Partly reflecting a jump in orders for transportation equipment, the Commerce Department released a report on Wednesday showing new orders for U.S. manufactured durable goods increased by more than expected in the month of November.
The Commerce Department said durable goods orders climbed by 0.9 percent in November after spiking by an upwardly revised 1.8 percent in October.
Economists had expected durable goods orders to rise by 0.6 percent compared to the 1.3 percent jump that had been reported for the previous month.
The bigger than expected increase in durable goods orders was partly due to continued growth in orders for transportation equipment, which surged up by 1.9 percent in November after shooting up by 1.5 percent in October.
Orders for defense aircraft and parts helped lead the leader higher, soaring by 15.7 percent in November after skyrocketing by 71.3 percent in October.
Excluding the jump in orders for transportation equipment, durable goods orders rose by 0.4 percent in November after surging up by 1.9 percent in October.
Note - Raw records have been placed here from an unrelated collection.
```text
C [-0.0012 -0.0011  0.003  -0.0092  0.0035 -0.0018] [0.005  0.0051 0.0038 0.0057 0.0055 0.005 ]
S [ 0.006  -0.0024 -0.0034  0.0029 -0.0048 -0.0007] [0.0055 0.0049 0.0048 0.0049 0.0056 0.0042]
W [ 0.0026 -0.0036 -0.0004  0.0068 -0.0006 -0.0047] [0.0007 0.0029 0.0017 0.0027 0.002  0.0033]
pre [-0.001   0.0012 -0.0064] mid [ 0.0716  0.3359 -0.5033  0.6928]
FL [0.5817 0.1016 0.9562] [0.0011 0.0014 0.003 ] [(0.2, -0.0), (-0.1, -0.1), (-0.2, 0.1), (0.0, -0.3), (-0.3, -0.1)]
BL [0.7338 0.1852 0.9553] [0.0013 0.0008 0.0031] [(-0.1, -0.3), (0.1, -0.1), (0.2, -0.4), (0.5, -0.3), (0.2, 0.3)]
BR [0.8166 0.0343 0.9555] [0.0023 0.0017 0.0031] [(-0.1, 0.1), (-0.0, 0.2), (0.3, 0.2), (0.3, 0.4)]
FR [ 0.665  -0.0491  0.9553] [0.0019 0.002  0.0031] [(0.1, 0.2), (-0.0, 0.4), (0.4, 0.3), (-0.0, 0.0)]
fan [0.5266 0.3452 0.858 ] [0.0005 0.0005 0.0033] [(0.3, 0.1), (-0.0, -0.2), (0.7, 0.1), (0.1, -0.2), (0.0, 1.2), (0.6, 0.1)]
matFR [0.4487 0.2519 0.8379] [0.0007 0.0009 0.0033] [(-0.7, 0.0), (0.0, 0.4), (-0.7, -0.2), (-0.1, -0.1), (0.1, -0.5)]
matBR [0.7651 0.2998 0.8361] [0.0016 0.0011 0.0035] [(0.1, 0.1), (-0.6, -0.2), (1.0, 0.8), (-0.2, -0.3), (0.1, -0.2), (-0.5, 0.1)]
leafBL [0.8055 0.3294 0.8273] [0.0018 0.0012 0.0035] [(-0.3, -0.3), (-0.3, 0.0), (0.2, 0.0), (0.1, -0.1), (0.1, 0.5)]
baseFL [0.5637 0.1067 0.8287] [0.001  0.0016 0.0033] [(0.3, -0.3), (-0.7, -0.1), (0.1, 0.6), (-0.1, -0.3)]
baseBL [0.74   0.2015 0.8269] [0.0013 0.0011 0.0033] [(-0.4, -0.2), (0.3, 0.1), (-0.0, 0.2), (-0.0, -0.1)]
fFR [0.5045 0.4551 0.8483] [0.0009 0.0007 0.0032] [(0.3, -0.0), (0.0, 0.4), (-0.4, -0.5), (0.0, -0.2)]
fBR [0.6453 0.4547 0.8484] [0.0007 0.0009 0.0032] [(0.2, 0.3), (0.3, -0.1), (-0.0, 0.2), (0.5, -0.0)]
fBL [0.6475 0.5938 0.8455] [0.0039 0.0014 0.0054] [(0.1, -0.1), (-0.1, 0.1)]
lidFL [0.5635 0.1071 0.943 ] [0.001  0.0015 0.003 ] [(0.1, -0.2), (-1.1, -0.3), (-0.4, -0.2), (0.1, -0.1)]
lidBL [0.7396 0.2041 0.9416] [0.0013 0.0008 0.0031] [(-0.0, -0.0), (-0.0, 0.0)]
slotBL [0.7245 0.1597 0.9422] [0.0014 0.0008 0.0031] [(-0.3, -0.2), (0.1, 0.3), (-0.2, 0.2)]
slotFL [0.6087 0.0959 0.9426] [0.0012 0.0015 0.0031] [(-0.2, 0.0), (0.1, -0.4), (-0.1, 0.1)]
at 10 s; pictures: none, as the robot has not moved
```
Ex-transportation orders had been expected to increase by 0.5 percent.
Significant increases in orders for computers and related products and communications equipment were partly offset by a drop in orders for fabricated metal products.
The report said orders for non-defense capital goods excluding aircraft, a key indicator of business spending, rose by 0.4 percent in November after jumping by 1.6 percent in October.
“Core orders notched another gain last month, but signal moderating business investment growth,” said Oren Klachkin, Lead U.S. Economist at Oxford Economics.
He added, “Factory output will stay well-supported in the new year, but the recovery’s dynamics will favor a pickup in services activity at the expense of goods.”